Mais revenons à l'école républicaine, dont on constate l'échec en incriminant ses principes et non ses saboteurs. Comme si depuis sa naissance elle n'avait fait que fabriquer des illettrés. C'est pourtant cette école républicaine qui a produit les générations du Front Populaire, de la Résistance (qu'on ne me parle pas de la Collaboration puisque le pétainisme est le produit justement de la France qui refusait l'idéal républicain), de Mai 68. De là à penser qu'on a saboté l'école pour que plus jamais il ne puisse exister de Front Populaire ou de Résistance, idéologiquement fondés, crédibles et organisés, donc capables de changer les choses, ...
27 novembre 2005
Parmi les solutions (on ne rit pas !) proposées par le gouvernement à la crise des banlieues, il est fortement question de mettre en place un apprentissage (et donc une sortie de scolarité) à 14 ans. Bonne solution a priori pour proposer autre chose aux élèves qui s'ennuient en classe et n'y viennent que contraints et forcés. Je pense depuis longtemps que, à défaut de rendre à l'école un peu de l'utilité dont on l'a plus ou moins sciemment privée depuis quelques décennies, il pourrait être judicieux de remettre en cause le principe de l'école "obligatoire" jusqu'à 16 ans : mais à condition bien sûr que tout élève qui aura choisi à partir de 14 ans de quitter l'école puisse y être réintégré automatiquement, avec la plus grande facilité, s'il change d'avis après avoir passé une année ou plus à végéter, à mûrir un peu et à éventuellement prendre conscience de ce que l'école pourrait finalement lui apporter. Bref, il ne s'agirait que de remettre en cause la scolarité jusquà 16 ans que comme un devoir, mais évidemment pas en tant que droit.
L'idée de l'apprentissage à 14 ans s'inscrit dans une toute autre logique. Il s'agit de favoriser (les pessimistes dont je suis diront de "valider") l'absence d'une formation culturelle de base et de produire une main-d'oeuvre encore plus facilement exploitable car sans la moindre formation intellectuelle. C'est d'ailleurs aussi ce que dit en substance Philippe Meirieu, qui s'élève avec véhémence contre ce projet. Même si on est d'accord sur le principe, il faudrait toutefois ne pas perdre de vue que, dans l'état actuel des choses, un élève, qui plus est en difficulté et qui plus est en zone sensible, qui reste scolarisé après 14 perd (pardon : continue de perdre) son temps et ne bénéficie d'aucune formation sérieuse, et cela grâce aux multiples sabotages qui, sous le nom de réformes et sous l'impulsion de pseudo-scientifiques de la pédagogie, prophètes imbéciles et délirants dont le plus illustre est Philippe Meirieu, ont affaibli l'école à tous les niveaux et l'ont mise totalement hors d'usage dans les quartiers qui en auraient eu le plus besoin.
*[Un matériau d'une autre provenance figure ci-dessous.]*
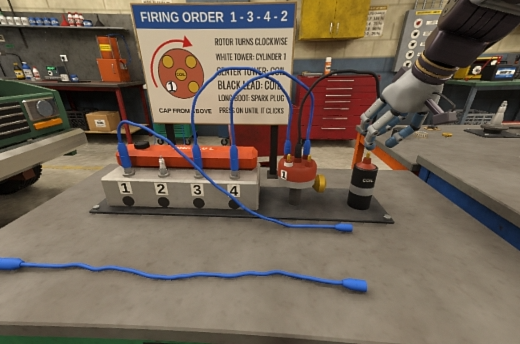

L'apprentissage à 14 ans est une saloperie qui cache ses objectifs méprisables sous de louables intentions. Mais Philippe Meirieu critiquant l'apprentissage à 14 ans au nom du droit de tous les élèves à une véritable formation intellectuelle, c'est Heydrich ou Pol Pot revenant donner des leçons de démocratie et de tolérance aux pourritures d'aujourd'hui.